> From: "Gavin Bell" <gavin@krypton.engr.sgi.com>
> Date: Wed, 2 Nov 1994 11:05:55 -0800
> Subject: Re: Dictionaries, scoping
>
> > > Which shouldn't be too hard to implement; it would look like:
> > >
> > > Define {
> > > name "BorderColor" # SFString
> > > value Material { .... } # SFNode
> > > }
I forgot to ask, what about re-definition semantics?
If I say
Define {
name "BorderColor"
value Material {...}
}
later on, does it redefine BorderColor, or append to it?
If it redefines, then there is some hope of using it as
an "editing" operator for the VRML MUD's. This is somewhat
deep water, as again, I'm not sure what you folks have operational,
but ... consider the following:
When I first enter a VRML room, the server sends me the room
description, which contains a Define { name "BorderColor" Material
{ ... # Some green brass oxide color}. My VRML browser draws
a room with a green vase in it. Later, the server sends out
Define {name "BorderColor" Material {...} #Some Gold color }
The correct operation for my browser is to replace it's current
definition of BorderColor, and redraw the scene. Right?
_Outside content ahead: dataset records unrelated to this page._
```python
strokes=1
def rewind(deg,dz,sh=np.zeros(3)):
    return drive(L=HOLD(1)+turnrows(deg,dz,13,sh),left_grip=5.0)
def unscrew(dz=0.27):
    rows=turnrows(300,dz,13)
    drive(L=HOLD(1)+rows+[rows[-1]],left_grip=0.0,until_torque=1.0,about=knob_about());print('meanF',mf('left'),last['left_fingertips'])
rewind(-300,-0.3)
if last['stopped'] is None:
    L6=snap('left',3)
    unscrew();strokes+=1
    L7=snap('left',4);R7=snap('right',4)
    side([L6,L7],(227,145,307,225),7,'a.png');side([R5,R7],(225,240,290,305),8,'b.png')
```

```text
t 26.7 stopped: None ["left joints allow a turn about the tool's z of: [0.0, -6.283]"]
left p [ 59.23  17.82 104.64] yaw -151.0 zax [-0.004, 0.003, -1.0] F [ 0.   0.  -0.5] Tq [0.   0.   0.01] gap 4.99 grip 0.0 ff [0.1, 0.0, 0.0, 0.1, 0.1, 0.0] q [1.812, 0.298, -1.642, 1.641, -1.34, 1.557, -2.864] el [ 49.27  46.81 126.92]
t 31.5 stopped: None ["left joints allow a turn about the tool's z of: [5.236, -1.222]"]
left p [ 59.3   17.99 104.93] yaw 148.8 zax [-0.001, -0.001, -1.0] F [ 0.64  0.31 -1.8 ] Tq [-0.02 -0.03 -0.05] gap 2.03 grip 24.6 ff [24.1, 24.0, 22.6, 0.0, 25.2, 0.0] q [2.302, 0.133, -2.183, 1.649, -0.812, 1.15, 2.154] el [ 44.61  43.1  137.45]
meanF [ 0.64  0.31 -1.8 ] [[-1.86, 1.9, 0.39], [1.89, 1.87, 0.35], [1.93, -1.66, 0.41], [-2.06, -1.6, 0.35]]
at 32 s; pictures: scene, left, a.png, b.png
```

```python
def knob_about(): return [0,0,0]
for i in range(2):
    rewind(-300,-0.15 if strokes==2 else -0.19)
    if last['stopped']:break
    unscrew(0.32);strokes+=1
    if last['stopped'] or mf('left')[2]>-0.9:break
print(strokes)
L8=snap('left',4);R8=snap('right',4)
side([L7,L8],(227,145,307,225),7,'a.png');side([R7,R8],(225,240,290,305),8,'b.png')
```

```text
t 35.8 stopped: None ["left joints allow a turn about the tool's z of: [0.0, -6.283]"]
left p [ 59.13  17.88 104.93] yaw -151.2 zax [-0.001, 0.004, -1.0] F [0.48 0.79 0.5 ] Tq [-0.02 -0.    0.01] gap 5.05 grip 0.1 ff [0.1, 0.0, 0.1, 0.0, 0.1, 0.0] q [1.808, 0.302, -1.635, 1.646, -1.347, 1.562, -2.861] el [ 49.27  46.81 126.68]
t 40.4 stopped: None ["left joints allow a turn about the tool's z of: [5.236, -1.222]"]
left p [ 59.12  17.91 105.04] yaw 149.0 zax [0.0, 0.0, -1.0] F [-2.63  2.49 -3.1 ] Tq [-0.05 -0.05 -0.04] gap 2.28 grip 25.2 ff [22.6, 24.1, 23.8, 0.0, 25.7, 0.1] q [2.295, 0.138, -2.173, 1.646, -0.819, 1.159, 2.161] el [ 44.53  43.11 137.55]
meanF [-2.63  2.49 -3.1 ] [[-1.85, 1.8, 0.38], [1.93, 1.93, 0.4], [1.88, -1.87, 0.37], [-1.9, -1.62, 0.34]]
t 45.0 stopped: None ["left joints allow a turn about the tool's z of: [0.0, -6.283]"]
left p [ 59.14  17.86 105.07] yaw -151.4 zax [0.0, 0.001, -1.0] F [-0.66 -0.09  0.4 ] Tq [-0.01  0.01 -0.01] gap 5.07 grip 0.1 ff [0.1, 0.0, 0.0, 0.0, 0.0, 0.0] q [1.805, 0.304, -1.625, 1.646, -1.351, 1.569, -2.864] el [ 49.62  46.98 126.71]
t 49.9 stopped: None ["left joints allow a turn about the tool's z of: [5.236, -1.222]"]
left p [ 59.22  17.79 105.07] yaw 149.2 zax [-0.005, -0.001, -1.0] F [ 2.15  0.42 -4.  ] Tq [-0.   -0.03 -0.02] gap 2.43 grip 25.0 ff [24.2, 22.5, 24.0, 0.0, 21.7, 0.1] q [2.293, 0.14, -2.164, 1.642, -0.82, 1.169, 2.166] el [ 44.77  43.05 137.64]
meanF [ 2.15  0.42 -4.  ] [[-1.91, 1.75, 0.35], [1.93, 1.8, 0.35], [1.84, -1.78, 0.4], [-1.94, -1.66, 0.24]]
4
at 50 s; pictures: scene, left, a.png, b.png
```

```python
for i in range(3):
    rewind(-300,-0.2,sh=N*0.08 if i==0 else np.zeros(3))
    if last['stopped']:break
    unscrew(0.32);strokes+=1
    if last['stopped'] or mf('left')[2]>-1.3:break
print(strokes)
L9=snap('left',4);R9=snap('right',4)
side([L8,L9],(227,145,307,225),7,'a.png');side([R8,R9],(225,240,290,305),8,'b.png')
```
> > You seem to hint that the Separator should do the scoping,
> > but I'm a little concerned with overloading the Separator
> > with too many features/functions. It already does a lot of
> > things, giving it one more responsiblity may in the long run
> > divert it from it's original intent -- to act as a
> > "collection class" to contain child geometry & material.
>
> Maybe. But I think Inventor users already think of Separators as the
> general scoping operators; after all, they scope the effects of all
> property nodes.
Well, yeah, but ... OK.
I just wrote and erased a long thesis. I was concerned about
performance. I'm using a system that's quite different than
Inventor, and one of the big differences is how the Separator
(called a "Composite") works. It's very fast; it derives a
lot of that speed by avoiding un-needed pushes & pops. (Do
note, in real life, pushes & pops other than material &
transform, are rare). I was going to brag to you about how
I can whip through a Composite at about (cost of C++ virtual
method call + 10 cycles per child), but what the heck. Thats
not the point.
Yeah, the Separator can be used for scoping, and if the file
reader wants to do something special when handling dictionaries
so as to avoid un-needed work, it can.
I was going to say something about "let the user give you a hint
as to when to push/pop dictionaries", since it is unlikely that
there will be a lot of dictionary pushing/popping.
> If there is only one dictionary, then it can be though of as just
> another property. Instead of a current material, there is just "the
> current set of definitions".
This is one of my philosophical disagreements with Inventor ...
it is wrong to think of things as "just another property". But
we'll save that for a rainy day.
> > Maybe the "dictionary" could provide that scoping?
>
> You could certainly implement that (and when I say "you" I really do
> mean YOU-- Inventor is meant to be extended).
Hmmm. Although its good to provide the tools for easy extensibility,
I'd also discourage rampant extensions to VRML. Could make for an
interoperability nightmare -- all of a sudden, you'd need another
standards body to standardize the standard extensions. Just take
a look at NI-1, or SNMP, or, heck - PHIGS.
Better to do it all, and do it right, the first time.
> > Assume that there will be lots of definitions.
>
> Are you envisioning huge libraries of materials, textures, etc?
I'm envisioning large, complicated VRML spaces.
> I don't see that happening-- if you Define 1,000 objects that means all
> 1,000 objects have to be read from disk and stored in memory. Unless
> you add a lazy-load feature and some kind of search-path to Use... at
> which point my complexity aesthetic kicks in and starts exploring
> other, simpler solutions (e.g. the PartFromFile { filename "stuff.iv"
> part RedMaterial } node).
Well, I don't understand this at all.
1) I would assume that how the defines are handled are an implementation
detail. If you folks want to do it one way, great. If we license your
code, we pay for your sins. Or we do it our own way. Whatever.
2) I suddenly realize that the "partFromFile" idea is very UNIX-centric,
and stems from the lack of support for "persistant objects" in UNIX.
(and in DOS, and Windows, and NT, ans OS/2). However, some operating
systems don't have "files". Instead, they have "persistant objects"--
they are in memory when you need them, they are on disk when the power
is turned off. They are in a tape archive when someone hasn't touched
them for six months. The programmer doesn't really know, or care,
about where they are, or what they're doing, in the same way that we don't
care whether something is in a register, in the first-level cache, the
second-level cache, whatever. It's automagic. Parts of NeXT worked
something like that, and I am told that's how IBM's OS/400 works.
(On the OS/400, they may not even be on the machine you think it's on,
but maybe even some remote site -- "persistant distributed objects".)
So, I'll say -- get rid of those silly little files.